A 71-year-old retired farmer, who had beaten the odds by surviving major surgery, unexpectedly died from asphyxiation when a tracheostomy tube, which had been inserted in his throat to help him breathe, became dislodged after nurses at NUIG turned him on his side for a wash, an inquest in to his death heard last Thursday.
The Coroner’s Court heard how Frank Grenham of Falty, Oldtown, Athlone, had initially been admitted to Portiuncula Hospital in Ballinasloe but was immediately transferred to NUIG suffering from a ruptured aortic aneurism on June 28, 2007. However, following successful surgery, Mr Grenham had unexpectedly died on July 6, when medics “were washing his back”, his son Enda told the court.
A staff nurse gave evidence that before midnight on June 5 she had queried a “leaking” sound coming from the patient. However, after consultations with a senior nurse and a doctor everything was found to be normal. She said that due to a request from the patient she began to wash him at 5.15am on July 6 with the assistance of a senior nurse and a care assistant. However, when Mr Grenham was turned on his side an alarm sounded on the ventilator. He was immediately put on his back and attempts to ventilate or “bag” him manually failed.

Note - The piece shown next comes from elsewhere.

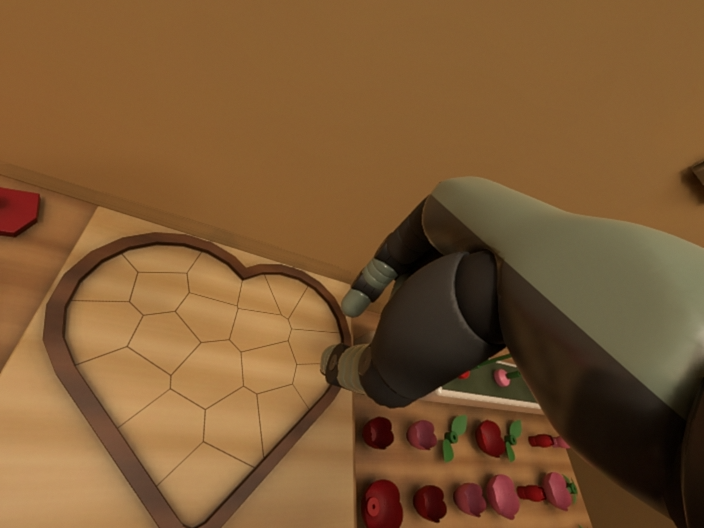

Dr Donal Courtney then gave evidence that Mr Grenham that the operation to repair the ruptured aneurism had been “stormy”. However when he was moved to the intensive care unit Dr Courtney said that his “condition slowly improved”. He added that his recovery had been impressive as eighty per cent of patients with a ruptured main vessel never even made it to hospital and out of the 20 per cent who did half of them did not survive.

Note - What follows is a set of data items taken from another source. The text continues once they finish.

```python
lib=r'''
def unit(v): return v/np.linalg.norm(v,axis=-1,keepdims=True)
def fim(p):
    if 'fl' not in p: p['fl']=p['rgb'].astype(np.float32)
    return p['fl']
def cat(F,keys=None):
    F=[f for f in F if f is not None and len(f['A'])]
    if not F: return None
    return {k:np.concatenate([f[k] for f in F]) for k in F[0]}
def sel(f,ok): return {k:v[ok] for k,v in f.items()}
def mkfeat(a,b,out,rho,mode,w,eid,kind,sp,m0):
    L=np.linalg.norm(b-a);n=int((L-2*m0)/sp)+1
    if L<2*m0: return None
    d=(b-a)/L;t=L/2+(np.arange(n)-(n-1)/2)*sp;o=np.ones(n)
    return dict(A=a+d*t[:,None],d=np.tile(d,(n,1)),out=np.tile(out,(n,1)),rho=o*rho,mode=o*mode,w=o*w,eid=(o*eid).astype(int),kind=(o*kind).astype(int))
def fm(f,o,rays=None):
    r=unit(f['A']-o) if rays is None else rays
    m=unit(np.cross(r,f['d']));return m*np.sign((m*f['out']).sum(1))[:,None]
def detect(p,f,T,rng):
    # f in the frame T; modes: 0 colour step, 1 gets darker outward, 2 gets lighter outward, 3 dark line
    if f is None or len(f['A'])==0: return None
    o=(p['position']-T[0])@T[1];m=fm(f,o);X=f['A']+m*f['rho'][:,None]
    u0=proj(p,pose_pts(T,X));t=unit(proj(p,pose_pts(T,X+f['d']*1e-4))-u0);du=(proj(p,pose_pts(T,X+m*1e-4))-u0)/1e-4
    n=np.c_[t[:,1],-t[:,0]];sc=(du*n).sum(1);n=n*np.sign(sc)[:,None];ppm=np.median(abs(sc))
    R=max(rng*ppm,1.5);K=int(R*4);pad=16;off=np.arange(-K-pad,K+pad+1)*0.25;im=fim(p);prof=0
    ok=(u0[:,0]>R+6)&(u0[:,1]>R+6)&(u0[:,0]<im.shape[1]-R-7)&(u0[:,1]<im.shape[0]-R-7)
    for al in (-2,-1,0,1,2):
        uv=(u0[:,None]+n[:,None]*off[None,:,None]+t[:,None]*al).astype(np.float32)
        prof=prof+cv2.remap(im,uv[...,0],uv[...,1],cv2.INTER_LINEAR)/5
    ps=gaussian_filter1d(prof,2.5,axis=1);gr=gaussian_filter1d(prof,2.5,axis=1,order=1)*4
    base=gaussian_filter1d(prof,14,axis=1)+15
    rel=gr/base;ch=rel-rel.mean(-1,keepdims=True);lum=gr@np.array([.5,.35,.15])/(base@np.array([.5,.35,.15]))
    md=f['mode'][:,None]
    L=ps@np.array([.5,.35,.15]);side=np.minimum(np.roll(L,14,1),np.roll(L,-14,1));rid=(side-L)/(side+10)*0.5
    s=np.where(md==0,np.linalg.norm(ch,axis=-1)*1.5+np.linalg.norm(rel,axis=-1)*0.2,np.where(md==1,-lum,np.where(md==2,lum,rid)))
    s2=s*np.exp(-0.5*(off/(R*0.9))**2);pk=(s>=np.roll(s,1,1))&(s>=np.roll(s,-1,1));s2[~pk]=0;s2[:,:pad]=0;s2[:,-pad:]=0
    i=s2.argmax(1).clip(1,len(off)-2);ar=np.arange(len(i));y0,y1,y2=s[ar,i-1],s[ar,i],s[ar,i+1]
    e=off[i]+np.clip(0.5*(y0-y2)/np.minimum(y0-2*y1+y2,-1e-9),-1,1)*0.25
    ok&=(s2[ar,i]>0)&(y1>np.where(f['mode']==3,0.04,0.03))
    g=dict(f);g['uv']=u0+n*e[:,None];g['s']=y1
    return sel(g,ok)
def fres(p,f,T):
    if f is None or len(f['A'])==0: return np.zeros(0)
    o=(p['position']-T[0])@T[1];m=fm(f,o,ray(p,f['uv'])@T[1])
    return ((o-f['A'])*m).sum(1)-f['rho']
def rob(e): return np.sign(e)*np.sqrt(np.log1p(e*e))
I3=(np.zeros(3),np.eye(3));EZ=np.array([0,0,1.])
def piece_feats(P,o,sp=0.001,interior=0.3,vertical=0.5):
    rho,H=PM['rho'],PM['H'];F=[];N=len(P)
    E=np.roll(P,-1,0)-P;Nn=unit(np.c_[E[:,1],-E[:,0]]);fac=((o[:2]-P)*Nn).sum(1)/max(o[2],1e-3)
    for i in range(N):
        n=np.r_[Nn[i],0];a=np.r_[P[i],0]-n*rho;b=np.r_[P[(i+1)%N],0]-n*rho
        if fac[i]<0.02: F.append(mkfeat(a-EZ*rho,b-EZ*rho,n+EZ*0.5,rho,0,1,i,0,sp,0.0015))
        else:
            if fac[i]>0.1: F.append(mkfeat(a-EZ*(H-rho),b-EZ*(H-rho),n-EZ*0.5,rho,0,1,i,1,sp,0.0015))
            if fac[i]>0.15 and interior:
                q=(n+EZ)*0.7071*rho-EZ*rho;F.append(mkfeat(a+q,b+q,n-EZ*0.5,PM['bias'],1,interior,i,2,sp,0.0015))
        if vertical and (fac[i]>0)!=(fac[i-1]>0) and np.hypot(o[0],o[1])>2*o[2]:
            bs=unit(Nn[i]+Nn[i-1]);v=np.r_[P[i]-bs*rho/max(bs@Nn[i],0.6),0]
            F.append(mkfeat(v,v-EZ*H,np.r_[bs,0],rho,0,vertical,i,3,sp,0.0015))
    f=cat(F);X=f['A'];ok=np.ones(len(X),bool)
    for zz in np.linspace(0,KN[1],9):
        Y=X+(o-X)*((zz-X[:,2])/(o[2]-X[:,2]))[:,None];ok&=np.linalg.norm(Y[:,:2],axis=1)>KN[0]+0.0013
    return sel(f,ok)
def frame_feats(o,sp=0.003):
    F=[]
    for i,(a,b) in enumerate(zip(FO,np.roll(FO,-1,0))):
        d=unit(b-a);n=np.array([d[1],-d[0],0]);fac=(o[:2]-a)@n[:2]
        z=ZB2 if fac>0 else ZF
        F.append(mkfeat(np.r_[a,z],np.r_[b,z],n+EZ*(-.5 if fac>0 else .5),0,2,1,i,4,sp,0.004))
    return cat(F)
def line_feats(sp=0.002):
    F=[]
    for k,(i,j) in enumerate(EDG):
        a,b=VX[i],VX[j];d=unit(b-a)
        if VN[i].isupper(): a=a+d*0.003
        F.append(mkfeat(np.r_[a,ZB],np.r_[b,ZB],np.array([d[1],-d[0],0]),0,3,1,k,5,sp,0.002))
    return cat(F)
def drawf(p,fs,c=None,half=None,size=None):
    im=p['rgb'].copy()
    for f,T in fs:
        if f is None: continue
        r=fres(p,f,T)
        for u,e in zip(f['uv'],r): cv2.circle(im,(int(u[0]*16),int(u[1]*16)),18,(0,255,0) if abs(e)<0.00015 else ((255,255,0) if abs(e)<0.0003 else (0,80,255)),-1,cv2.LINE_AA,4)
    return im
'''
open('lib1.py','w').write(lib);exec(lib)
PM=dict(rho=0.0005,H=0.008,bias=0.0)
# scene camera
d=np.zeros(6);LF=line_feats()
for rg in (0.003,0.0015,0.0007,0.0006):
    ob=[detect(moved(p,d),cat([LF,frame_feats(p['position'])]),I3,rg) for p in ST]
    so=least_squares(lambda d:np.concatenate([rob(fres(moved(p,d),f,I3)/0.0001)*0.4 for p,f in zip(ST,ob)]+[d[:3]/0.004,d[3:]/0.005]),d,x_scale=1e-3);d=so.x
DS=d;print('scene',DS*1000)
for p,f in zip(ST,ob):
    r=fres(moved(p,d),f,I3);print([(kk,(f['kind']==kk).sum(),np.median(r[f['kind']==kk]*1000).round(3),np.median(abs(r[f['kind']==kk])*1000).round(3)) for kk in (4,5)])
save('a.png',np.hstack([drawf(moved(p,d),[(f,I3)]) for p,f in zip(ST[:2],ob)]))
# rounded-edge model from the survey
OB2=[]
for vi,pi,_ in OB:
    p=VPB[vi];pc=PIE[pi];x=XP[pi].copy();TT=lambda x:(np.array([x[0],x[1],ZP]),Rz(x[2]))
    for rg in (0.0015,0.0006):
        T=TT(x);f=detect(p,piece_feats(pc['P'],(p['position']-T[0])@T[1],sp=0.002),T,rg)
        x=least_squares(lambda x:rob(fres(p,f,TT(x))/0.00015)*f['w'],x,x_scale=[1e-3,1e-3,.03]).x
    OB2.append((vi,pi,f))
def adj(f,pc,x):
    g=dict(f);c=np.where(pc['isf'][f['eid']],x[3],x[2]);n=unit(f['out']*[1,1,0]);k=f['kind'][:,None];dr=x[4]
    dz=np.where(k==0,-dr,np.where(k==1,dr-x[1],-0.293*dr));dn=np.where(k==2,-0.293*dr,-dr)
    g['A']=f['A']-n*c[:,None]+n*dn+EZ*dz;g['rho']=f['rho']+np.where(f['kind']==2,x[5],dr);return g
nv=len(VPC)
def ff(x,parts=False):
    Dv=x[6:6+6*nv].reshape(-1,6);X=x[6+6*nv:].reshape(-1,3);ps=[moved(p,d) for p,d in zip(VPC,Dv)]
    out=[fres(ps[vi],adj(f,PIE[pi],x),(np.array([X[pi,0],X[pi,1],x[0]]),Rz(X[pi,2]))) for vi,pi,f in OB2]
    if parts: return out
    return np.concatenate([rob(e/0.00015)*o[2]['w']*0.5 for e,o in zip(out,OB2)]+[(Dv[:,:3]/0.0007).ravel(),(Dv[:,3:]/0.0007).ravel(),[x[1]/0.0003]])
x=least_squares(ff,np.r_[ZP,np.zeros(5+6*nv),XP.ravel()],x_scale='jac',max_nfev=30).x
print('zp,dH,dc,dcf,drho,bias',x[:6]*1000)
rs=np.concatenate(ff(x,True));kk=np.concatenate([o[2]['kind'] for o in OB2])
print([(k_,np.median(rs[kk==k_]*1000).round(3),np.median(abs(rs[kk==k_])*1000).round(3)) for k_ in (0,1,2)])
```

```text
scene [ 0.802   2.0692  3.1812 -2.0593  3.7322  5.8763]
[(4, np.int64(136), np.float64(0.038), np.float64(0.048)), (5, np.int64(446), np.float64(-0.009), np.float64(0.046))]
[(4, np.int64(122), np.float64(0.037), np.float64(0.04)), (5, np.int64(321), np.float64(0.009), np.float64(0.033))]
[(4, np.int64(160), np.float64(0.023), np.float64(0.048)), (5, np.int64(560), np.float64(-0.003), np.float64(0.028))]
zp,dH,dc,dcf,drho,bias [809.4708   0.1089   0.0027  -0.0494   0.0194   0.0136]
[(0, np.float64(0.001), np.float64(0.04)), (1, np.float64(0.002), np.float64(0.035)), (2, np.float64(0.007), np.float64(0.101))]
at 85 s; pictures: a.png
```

Consultant anaesthetist, Dr Brian Harte, said that the tube had been held in position by tape and velcro ties. He said that the loss of ventilation and the “bagging” caused the surgical emphysema and a major problem with the false passage occurred when the tube “didn’t come out all the way”. Regarding the “leaking sound” Dr Harte said that if all “ventilator parameters are normal, and patient is sitting up and responding” then this would be “tolerated”. Dr Harte said that the tie used to secure the tube is standard practise in all hospitals however following this incident the hospital have been discussing the possibility of reviewing the process.

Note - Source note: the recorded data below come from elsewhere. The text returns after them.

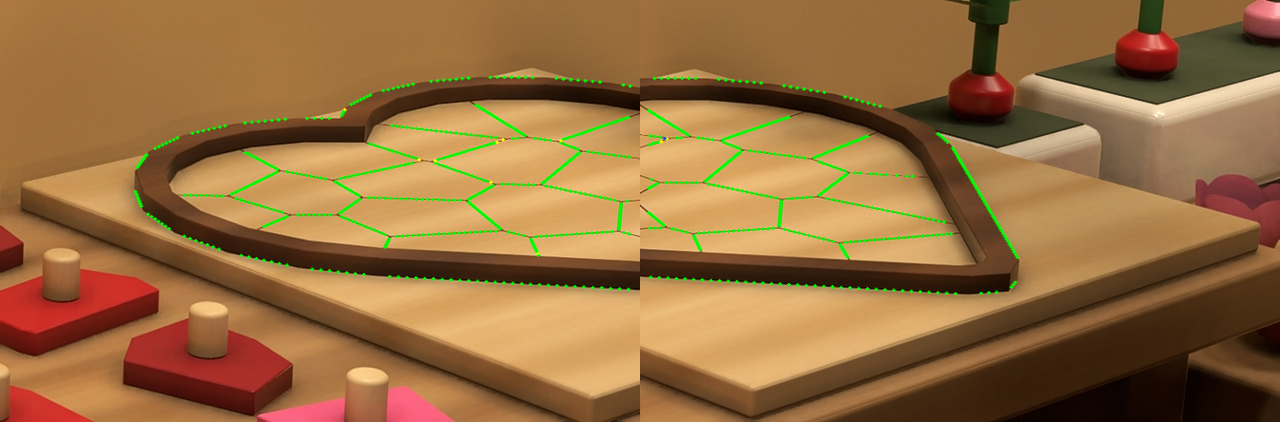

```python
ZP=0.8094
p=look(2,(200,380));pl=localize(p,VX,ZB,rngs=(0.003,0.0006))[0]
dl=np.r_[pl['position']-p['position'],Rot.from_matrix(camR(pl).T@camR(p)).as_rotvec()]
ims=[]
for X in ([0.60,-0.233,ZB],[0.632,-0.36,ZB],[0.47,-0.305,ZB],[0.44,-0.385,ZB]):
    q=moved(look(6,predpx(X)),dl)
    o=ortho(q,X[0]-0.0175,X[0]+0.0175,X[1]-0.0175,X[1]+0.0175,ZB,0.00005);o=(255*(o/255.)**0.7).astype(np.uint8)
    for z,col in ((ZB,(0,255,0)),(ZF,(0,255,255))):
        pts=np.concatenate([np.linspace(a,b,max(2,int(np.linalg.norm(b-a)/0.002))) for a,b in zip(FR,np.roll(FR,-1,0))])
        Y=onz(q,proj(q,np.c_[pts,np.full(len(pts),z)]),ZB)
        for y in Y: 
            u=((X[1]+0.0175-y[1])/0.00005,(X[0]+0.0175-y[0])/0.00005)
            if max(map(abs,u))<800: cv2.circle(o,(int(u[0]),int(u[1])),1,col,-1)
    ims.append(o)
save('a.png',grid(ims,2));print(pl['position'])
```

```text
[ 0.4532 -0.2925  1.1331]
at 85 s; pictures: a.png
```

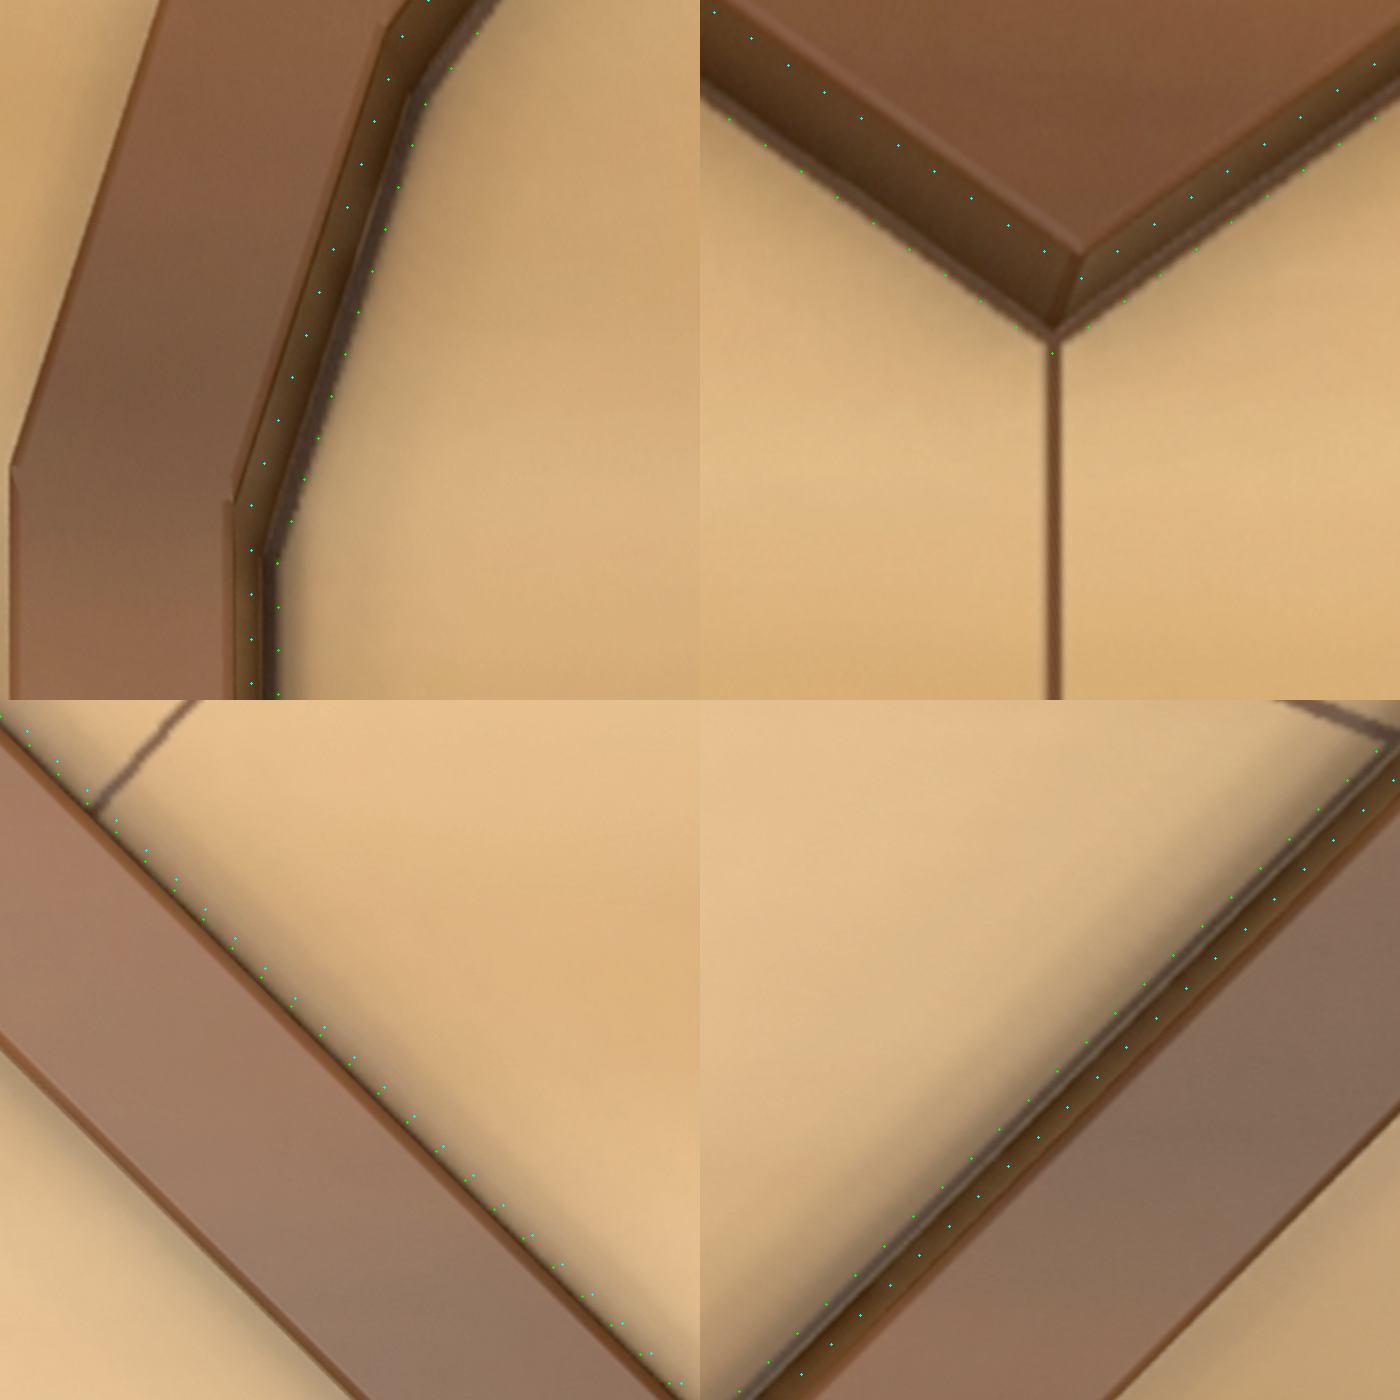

Consultant pathologist, Dr Teresa McHale said that Mr Grenham had had a previous heart attack, suffered from a rapid irregular heart beat and had two stents inserted into coronary arteries. She that the tracheostomy tube had become displaced and had entered a “false passage” (when the tube travels in to the soft tissue and instead of air getting into the trachea (windpipe ) it goes in to the tissue causing surgical emphysema ).
After hearing the evidence presented, West Galway Coroner, Dr Ciaran McLoughlin, said that he would describe the incident as an “accident not misadventure as no one could have anticipated it”. Dr McLoughlin then recorded the verdict that Frank Grenham had died from asphyxia due to the interruption of the ventilation as a result of the tracheostomy tube re-siting in a false passage anterior to the trachea. To Mr Grenham’s family Dr McLoughlin offered his deepest sympathies for the untimely death.